Professor Baker's Calc 2 - Section 11.8: Power Series
Welcome back to Calc 2! Today's focus is on power series, a fundamental concept with applications in various areas of mathematics and physics. We'll be exploring how to determine the convergence of these series and how to represent functions using power series.
What is a Power Series?
A power series is a series of the form:
$$ \sum_{n=0}^{\infty} c_n x^n = c_0 + c_1x + c_2x^2 + c_3x^3 + ... $$More generally, a power series centered at $a$ is given by:
$$ \sum_{n=0}^{\infty} c_n (x - a)^n = c_0 + c_1(x-a) + c_2(x-a)^2 + c_3(x-a)^3 + ... $$Where the $c_n$ are coefficients and $x$ is a variable.
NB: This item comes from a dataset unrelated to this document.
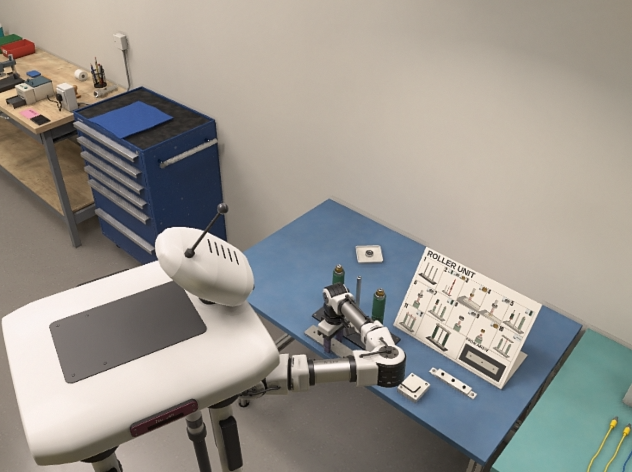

A crucial example is the geometric series:
$$ \sum_{n=0}^{\infty} x^n = 1 + x + x^2 + x^3 + ... $$This geometric series converges when $ -1 < x < 1 $. Remember this - it's a building block!
Determining Convergence
To determine the convergence of a power series, we often use the Ratio Test. Let's look at some examples:
Example 1:
For what values of $x$ does the series $\sum_{n=1}^{\infty} \frac{(x - 3)^n}{n}$ converge?
Applying the Ratio Test:
$$ \lim_{n \to \infty} \left| \frac{a_{n+1}}{a_n} \right| = \lim_{n \to \infty} \left| \frac{(x - 3)^{n+1}}{n+1} \cdot \frac{n}{(x - 3)^n} \right| = \lim_{n \to \infty} \left| (x - 3) \cdot \frac{n}{n+1} \right| = |x - 3| $$For convergence, we need $|x - 3| < 1$, which implies $2 < x < 4$. Checking the endpoints: when $x = 2$, the series becomes $\sum_{n=1}^{\infty} \frac{(-1)^n}{n}$ which converges (alternating harmonic series). When $x = 4$, the series is $\sum_{n=1}^{\infty} \frac{1}{n}$ which diverges (harmonic series).
Therefore, the interval of convergence is $2 \le x < 4$.
Example 2:
For what values of $x$ does the series $\sum_{n=0}^{\infty} n!x^n$ converge?
Applying the Ratio Test:
$$ \lim_{n \to \infty} \left| \frac{(n+1)!x^{n+1}}{n!x^n} \right| = \lim_{n \to \infty} |(n+1)x| $$This limit is infinite for any $x \ne 0$. Therefore, the series only converges at $x = 0$.
Example 3:
For what values of $x$ does the series $\sum_{n=0}^{\infty} \frac{x^n}{(2n)!}$ converge?
Applying the Ratio Test:
$$ \lim_{n \to \infty} \left| \frac{x^{n+1}}{(2(n+1))!} \cdot \frac{(2n)!}{x^n} \right| = \lim_{n \to \infty} \left| \frac{x}{(2n+2)(2n+1)} \right| = 0 $$Since the limit is 0 for all $x$, the series converges for all real numbers, i.e., $x \in \mathbb{R}$.
Key Theorem
For a power series $\sum_{n=0}^{\infty} c_n (x - a)^n$, there are only three possibilities:
- The series converges only when $x = a$.
- The series converges for all $x$.
- There is a positive number $R$ such that the series converges if $|x - a| < R$ and diverges if $|x - a| > R$. $R$ is called the radius of convergence.
Representations of Functions Using Geometric Series
We can often represent functions as power series by manipulating geometric series. Recall that
$$ \frac{1}{1 - x} = 1 + x + x^2 + x^3 + ... = \sum_{n=0}^{\infty} x^n, \quad |x| < 1 $$This is a powerful tool, and we'll explore how to use it in future lectures! Keep practicing, and you'll master power series in no time!